Мы пошли – пройтись. Тут я вспомнил, что принес ему передачу, и вынул из кармана толстую плитку английского шоколада. Дело в том, что недавно в Сокольниках была Национальная выставка Великобритании, и кое-какие продукты и товары после нее продавались. (Когда же это было? Бернес был еще жив, а ведь он умер в августе шестьдесят девятого.)
Мой друг мигом сорвал с плитки обертку и фольгу и съел шоколад в полминуты, никак о нем не отозвавшись.
Мы шли по боковой дорожке. За кустами играли в волейбол. Была настоящая площадка, натянутая сетка, в каждой команде по шесть игроков. Но они не были командой. Они не следили за мячом, а словно специально отвлекались, глазели по сторонам. Вот один произвел подачу, но мяч улетел далеко вбок. Другой, из противоположной шестерки, безропотно пошел за ним, отыскал, принес и подал таким же образом. Остальные стояли совершенно безучастно. Мой друг зрелищем тоже не заинтересовался.
– Пойдем, я тебя провожу, – предложил он.
Мы, но с другой стороны, прошли мимо женщин, плетущих сети, опять я увидел человека-птицу, но он теперь двигался нам навстречу. А интеллигента в траншее не было. Наверное, он уже выполнил норму.

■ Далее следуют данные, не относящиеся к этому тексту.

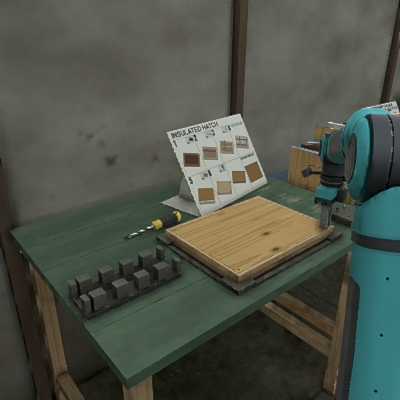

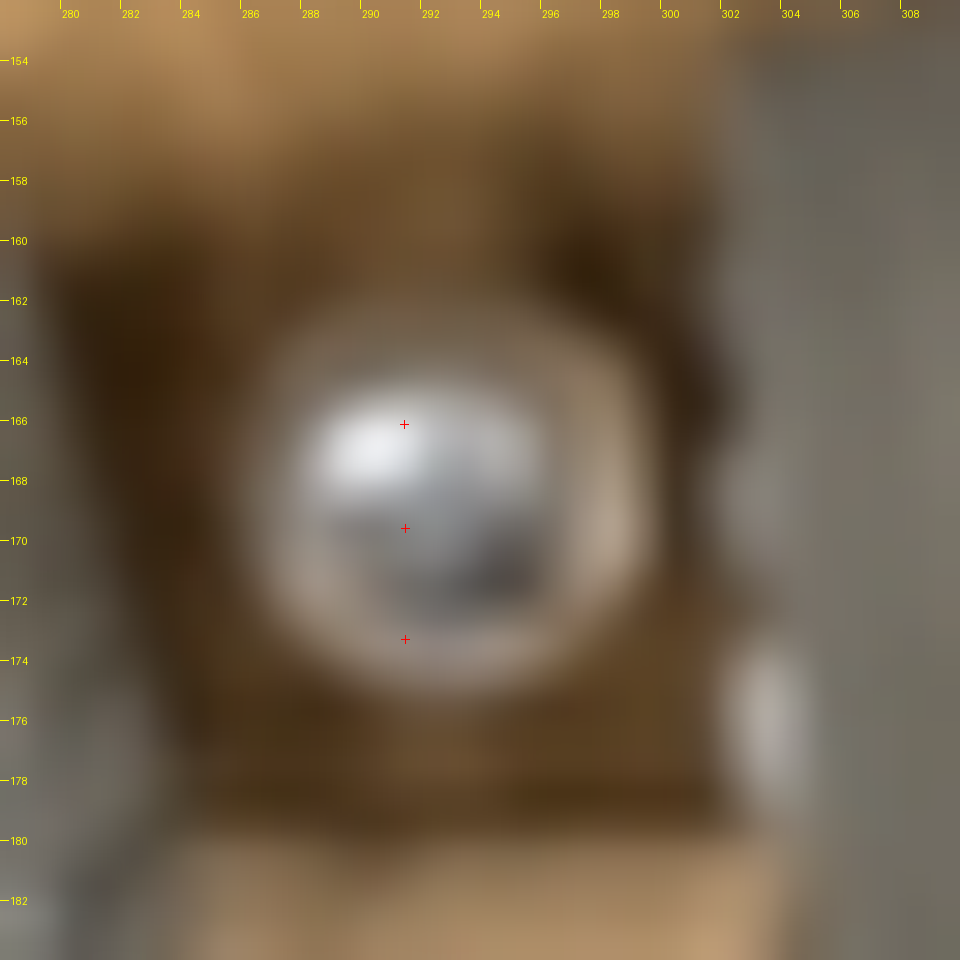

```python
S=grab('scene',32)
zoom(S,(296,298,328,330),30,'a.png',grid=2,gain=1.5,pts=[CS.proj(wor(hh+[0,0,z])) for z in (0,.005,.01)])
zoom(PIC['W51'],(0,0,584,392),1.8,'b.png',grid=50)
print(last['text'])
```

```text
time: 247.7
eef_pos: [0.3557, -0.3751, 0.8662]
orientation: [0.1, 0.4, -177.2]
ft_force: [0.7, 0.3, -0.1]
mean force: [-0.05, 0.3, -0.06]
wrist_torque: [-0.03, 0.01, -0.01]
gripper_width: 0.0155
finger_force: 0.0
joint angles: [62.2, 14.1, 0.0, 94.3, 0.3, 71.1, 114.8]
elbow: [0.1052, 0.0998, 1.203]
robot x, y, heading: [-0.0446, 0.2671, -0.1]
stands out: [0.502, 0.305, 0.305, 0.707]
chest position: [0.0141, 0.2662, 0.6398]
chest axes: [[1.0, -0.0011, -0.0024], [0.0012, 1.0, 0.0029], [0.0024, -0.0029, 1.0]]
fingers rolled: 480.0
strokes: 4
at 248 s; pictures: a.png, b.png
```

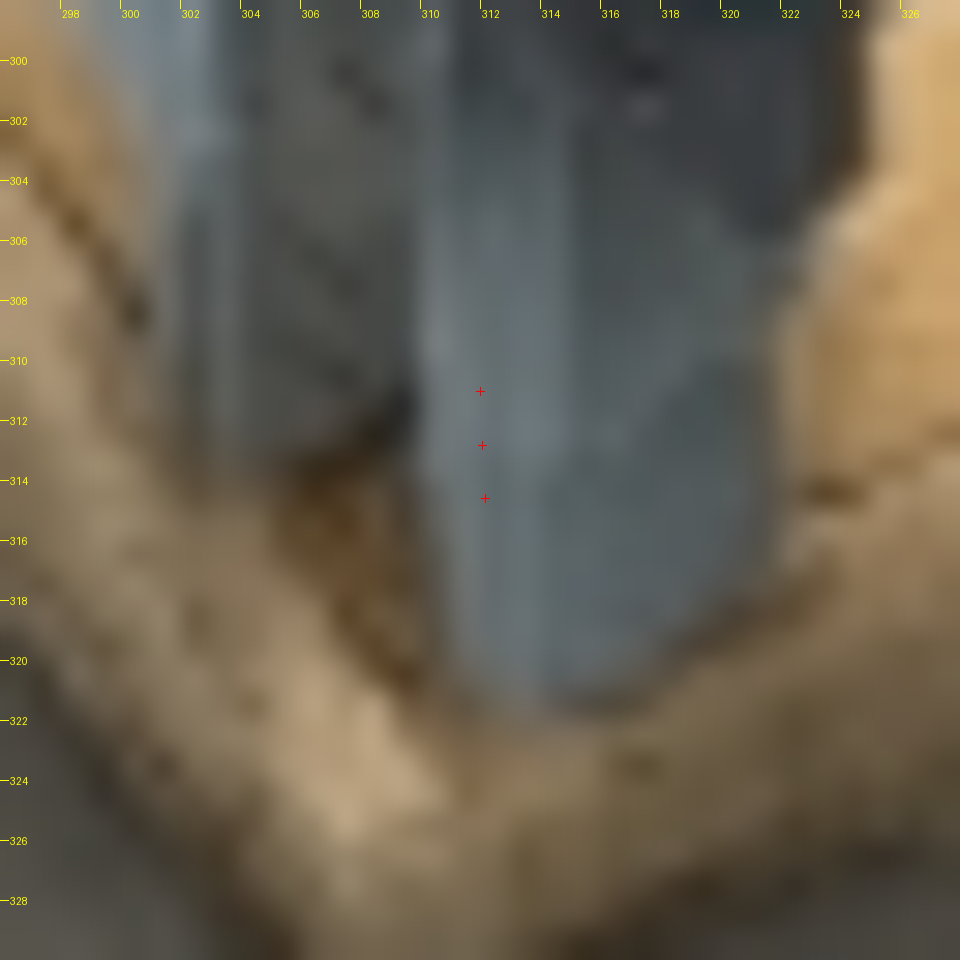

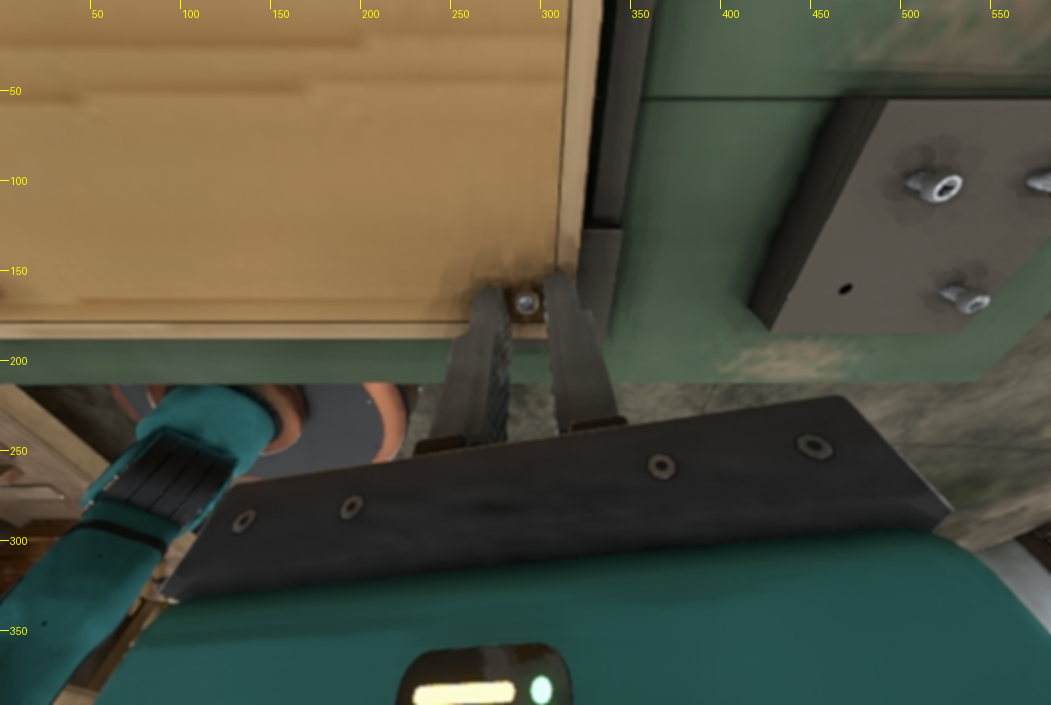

– Скоро ужин, – сказал мой друг.
Через три дня он был у себя дома.
За четверть века, что ему еще оставалось, мы ни разу не говорили о том моем посещении.
Мемуаристы
В чем смысл всяких мемуаров? Естественно, не в общих словах, а прежде всего в подробностях. Чем наблюдательней мемуарист, тем интересней, достоверней его воспоминания. “Документальный рассказ” без каких-либо деталей, черт и черточек – пародия на мемуары.

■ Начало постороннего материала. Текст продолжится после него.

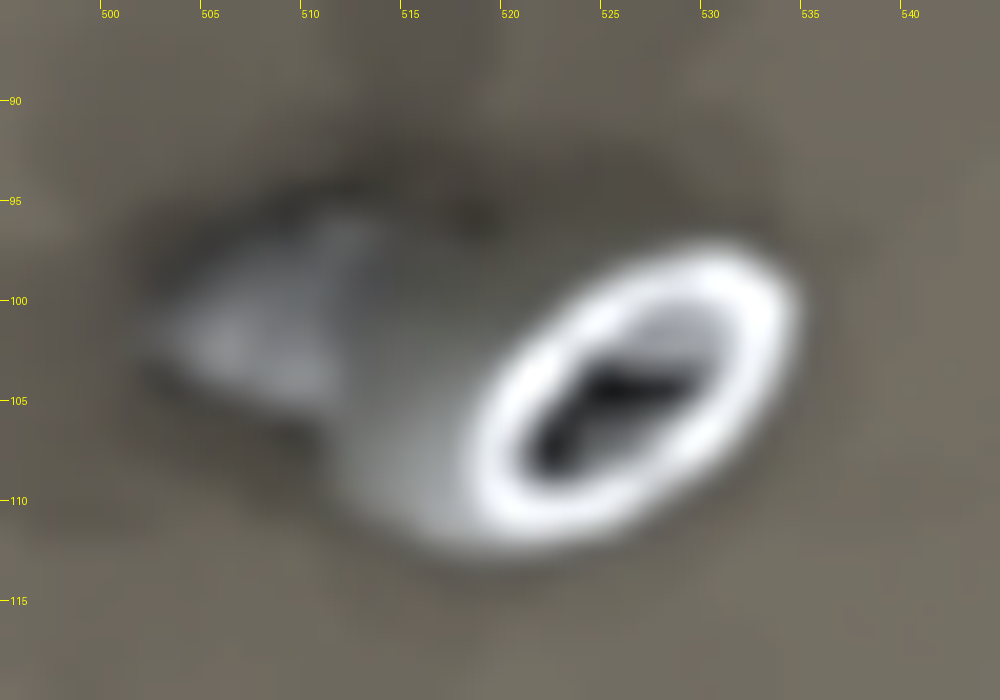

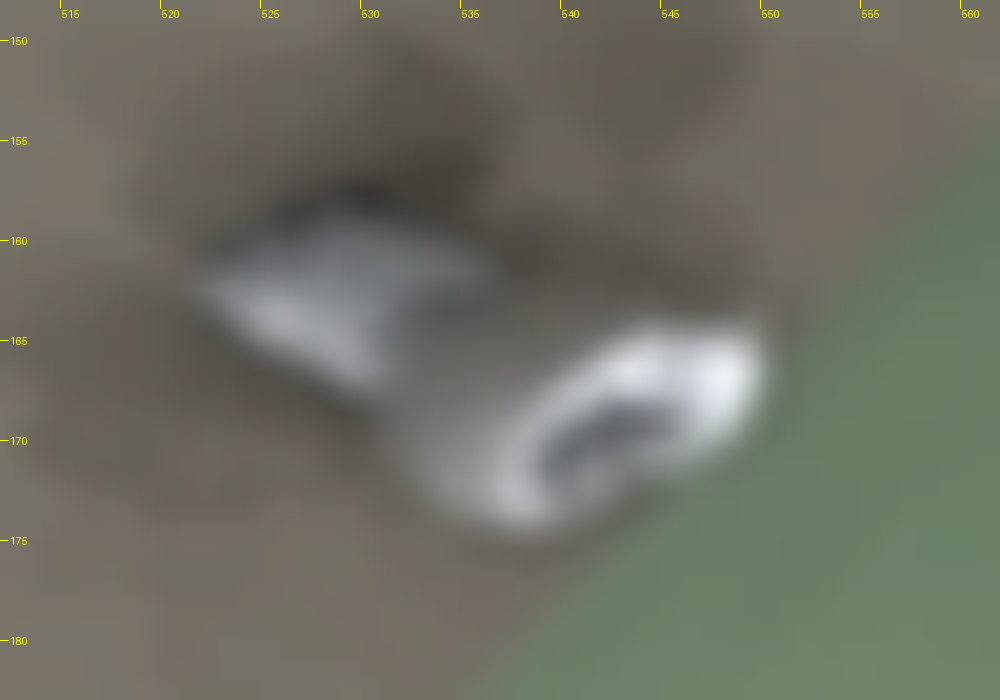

Людмила Давидович вспоминала: “Говорить о Викторе Драгунском можно долго и интересно”. Посмотрим, что же у нее получилось:
“Это было в 1947 году. Я пришла в гости к моим большим друзьям, журналистам из “Комсомолки”, и туда же пришел довольно молодой человек, которого я раньше где-то видела, но не была с ним знакома. Шел какой-то довольно оживленный разговор, и потом этот человек что-то сказал, раздался взрыв смеха. Все, что он рассказывал, было интересно и очень остроумно… Весь долгий вечер он был в центре внимания. Было какое-то удовольствие от общения с ним”.

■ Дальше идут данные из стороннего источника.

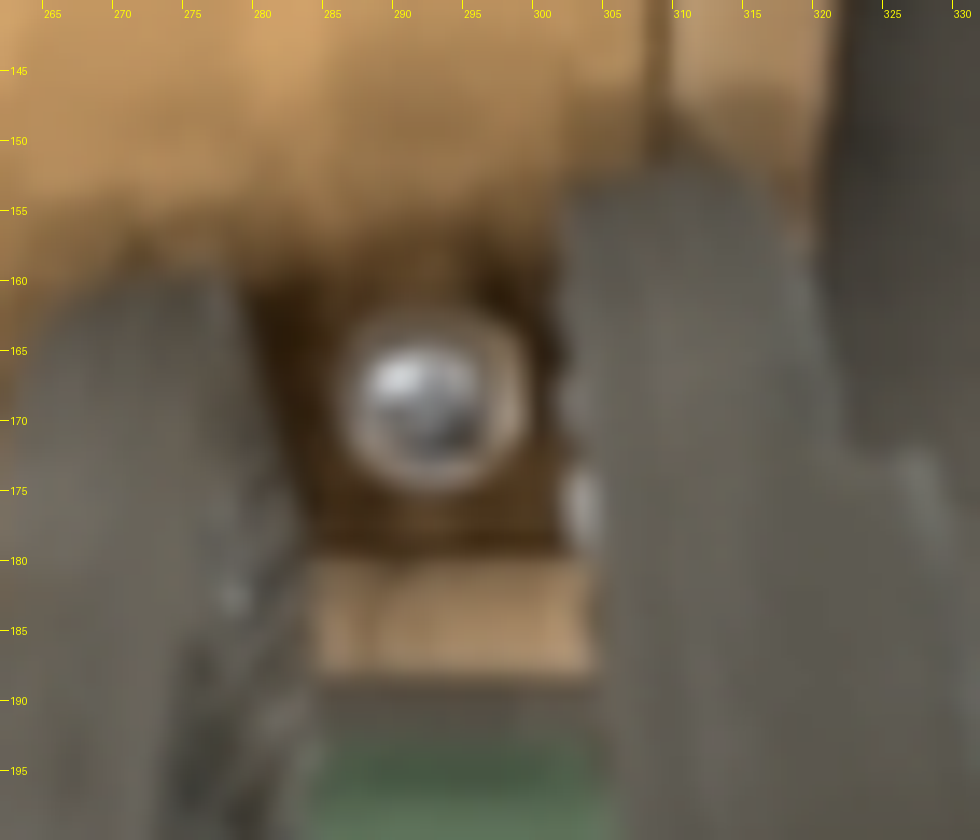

Я уже не говорю, как это написано. Она “пришла”, он “пришел”, разговор “шел”. “Довольно молодой человек”, “довольно оживленный разговор”. Главная особенность этого “мемуара” в полном отсутствии конкретного: “где-то видела”, “какой-то разговор”, “что-то сказал”, даже удовольствие было “какое-то”. И все это якобы “интересно и очень остроумно”.
Или вот – прочел в воспоминаниях об Арсении Тарковском: “Я, очень обрадованный тем, что увидел старика на своих двоих (разрядка моя. –
Из той же книги – об актрисе: “Это была самка-пантера в хорошем понимании этого слова”. Добавить нечего.